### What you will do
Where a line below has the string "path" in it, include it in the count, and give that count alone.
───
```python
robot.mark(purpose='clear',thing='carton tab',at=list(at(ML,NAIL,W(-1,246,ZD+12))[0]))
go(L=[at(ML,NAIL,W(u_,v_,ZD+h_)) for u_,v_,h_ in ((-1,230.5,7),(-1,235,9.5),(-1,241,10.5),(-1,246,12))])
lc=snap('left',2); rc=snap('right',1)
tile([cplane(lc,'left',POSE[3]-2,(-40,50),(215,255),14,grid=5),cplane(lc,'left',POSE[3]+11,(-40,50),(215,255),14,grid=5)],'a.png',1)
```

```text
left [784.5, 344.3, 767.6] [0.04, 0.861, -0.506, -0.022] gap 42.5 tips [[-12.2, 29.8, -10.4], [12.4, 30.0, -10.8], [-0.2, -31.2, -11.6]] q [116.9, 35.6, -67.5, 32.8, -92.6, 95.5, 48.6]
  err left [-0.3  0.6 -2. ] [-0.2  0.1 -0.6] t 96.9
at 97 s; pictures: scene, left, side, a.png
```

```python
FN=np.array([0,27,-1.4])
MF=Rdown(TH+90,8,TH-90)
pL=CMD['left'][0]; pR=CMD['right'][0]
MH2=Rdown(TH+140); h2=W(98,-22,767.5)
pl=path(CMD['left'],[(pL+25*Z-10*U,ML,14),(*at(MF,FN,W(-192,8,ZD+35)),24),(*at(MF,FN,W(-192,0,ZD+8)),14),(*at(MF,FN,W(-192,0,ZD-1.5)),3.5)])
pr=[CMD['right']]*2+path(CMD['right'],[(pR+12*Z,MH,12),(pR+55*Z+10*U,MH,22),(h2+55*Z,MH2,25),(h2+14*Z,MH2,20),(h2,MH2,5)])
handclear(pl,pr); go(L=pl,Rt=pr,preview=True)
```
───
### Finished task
2